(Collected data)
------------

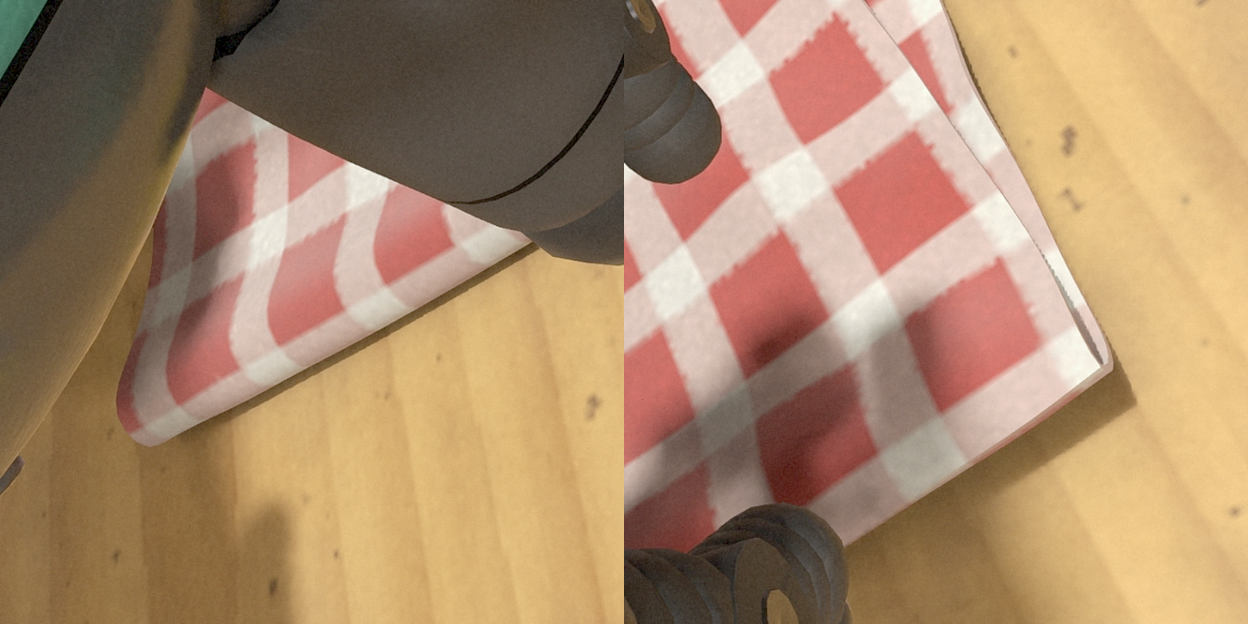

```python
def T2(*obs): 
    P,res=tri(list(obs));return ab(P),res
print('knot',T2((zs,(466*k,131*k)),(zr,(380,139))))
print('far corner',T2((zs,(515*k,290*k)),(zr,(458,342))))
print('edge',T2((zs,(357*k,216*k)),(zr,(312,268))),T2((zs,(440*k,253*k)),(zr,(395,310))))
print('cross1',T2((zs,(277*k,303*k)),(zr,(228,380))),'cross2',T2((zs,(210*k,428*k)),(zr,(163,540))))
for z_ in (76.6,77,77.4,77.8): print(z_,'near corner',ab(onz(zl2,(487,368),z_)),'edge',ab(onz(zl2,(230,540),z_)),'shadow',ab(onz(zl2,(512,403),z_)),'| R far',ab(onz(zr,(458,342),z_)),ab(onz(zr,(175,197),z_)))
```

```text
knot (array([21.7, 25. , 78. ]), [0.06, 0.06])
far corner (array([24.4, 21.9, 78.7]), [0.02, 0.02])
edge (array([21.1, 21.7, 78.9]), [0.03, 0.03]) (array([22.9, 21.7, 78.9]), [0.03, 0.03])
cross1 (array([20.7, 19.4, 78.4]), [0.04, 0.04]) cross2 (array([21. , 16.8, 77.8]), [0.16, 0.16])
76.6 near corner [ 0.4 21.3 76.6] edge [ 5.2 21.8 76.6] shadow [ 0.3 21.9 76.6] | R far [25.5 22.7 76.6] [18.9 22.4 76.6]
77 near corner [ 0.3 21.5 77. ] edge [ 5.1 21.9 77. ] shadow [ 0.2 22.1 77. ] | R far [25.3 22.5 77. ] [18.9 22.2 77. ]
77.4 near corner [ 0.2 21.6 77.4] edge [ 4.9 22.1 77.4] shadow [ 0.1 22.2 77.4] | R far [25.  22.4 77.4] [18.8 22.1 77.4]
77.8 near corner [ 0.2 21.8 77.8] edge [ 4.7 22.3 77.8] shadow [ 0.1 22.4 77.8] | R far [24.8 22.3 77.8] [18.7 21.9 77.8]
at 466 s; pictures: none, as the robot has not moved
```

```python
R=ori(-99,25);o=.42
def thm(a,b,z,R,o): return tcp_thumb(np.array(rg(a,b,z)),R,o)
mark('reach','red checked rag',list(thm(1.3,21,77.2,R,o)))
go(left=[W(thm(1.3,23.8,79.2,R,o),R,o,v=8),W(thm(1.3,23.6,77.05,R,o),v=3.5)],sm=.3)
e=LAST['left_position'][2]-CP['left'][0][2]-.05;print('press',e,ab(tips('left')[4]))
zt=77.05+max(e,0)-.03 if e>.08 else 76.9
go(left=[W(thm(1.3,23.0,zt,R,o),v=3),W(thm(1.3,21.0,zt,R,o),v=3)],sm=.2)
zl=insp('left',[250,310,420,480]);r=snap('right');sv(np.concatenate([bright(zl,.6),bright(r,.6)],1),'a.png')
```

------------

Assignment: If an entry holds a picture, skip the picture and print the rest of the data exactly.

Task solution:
```python
def T2(*obs): 
    P,res=tri(list(obs));return ab(P),res
print('knot',T2((zs,(466*k,131*k)),(zr,(380,139))))
print('far corner',T2((zs,(515*k,290*k)),(zr,(458,342))))
print('edge',T2((zs,(357*k,216*k)),(zr,(312,268))),T2((zs,(440*k,253*k)),(zr,(395,310))))
print('cross1',T2((zs,(277*k,303*k)),(zr,(228,380))),'cross2',T2((zs,(210*k,428*k)),(zr,(163,540))))
for z_ in (76.6,77,77.4,77.8): print(z_,'near corner',ab(onz(zl2,(487,368),z_)),'edge',ab(onz(zl2,(230,540),z_)),'shadow',ab(onz(zl2,(512,403),z_)),'| R far',ab(onz(zr,(458,342),z_)),ab(onz(zr,(175,197),z_)))
```

```text
knot (array([21.7, 25. , 78. ]), [0.06, 0.06])
far corner (array([24.4, 21.9, 78.7]), [0.02, 0.02])
edge (array([21.1, 21.7, 78.9]), [0.03, 0.03]) (array([22.9, 21.7, 78.9]), [0.03, 0.03])
cross1 (array([20.7, 19.4, 78.4]), [0.04, 0.04]) cross2 (array([21. , 16.8, 77.8]), [0.16, 0.16])
76.6 near corner [ 0.4 21.3 76.6] edge [ 5.2 21.8 76.6] shadow [ 0.3 21.9 76.6] | R far [25.5 22.7 76.6] [18.9 22.4 76.6]
77 near corner [ 0.3 21.5 77. ] edge [ 5.1 21.9 77. ] shadow [ 0.2 22.1 77. ] | R far [25.3 22.5 77. ] [18.9 22.2 77. ]
77.4 near corner [ 0.2 21.6 77.4] edge [ 4.9 22.1 77.4] shadow [ 0.1 22.2 77.4] | R far [25.  22.4 77.4] [18.8 22.1 77.4]
77.8 near corner [ 0.2 21.8 77.8] edge [ 4.7 22.3 77.8] shadow [ 0.1 22.4 77.8] | R far [24.8 22.3 77.8] [18.7 21.9 77.8]
at 466 s; pictures: none, as the robot has not moved
```

```python
R=ori(-99,25);o=.42
def thm(a,b,z,R,o): return tcp_thumb(np.array(rg(a,b,z)),R,o)
mark('reach','red checked rag',list(thm(1.3,21,77.2,R,o)))
go(left=[W(thm(1.3,23.8,79.2,R,o),R,o,v=8),W(thm(1.3,23.6,77.05,R,o),v=3.5)],sm=.3)
e=LAST['left_position'][2]-CP['left'][0][2]-.05;print('press',e,ab(tips('left')[4]))
zt=77.05+max(e,0)-.03 if e>.08 else 76.9
go(left=[W(thm(1.3,23.0,zt,R,o),v=3),W(thm(1.3,21.0,zt,R,o),v=3)],sm=.2)
zl=insp('left',[250,310,420,480]);r=snap('right');sv(np.concatenate([bright(zl,.6),bright(r,.6)],1),'a.png')
```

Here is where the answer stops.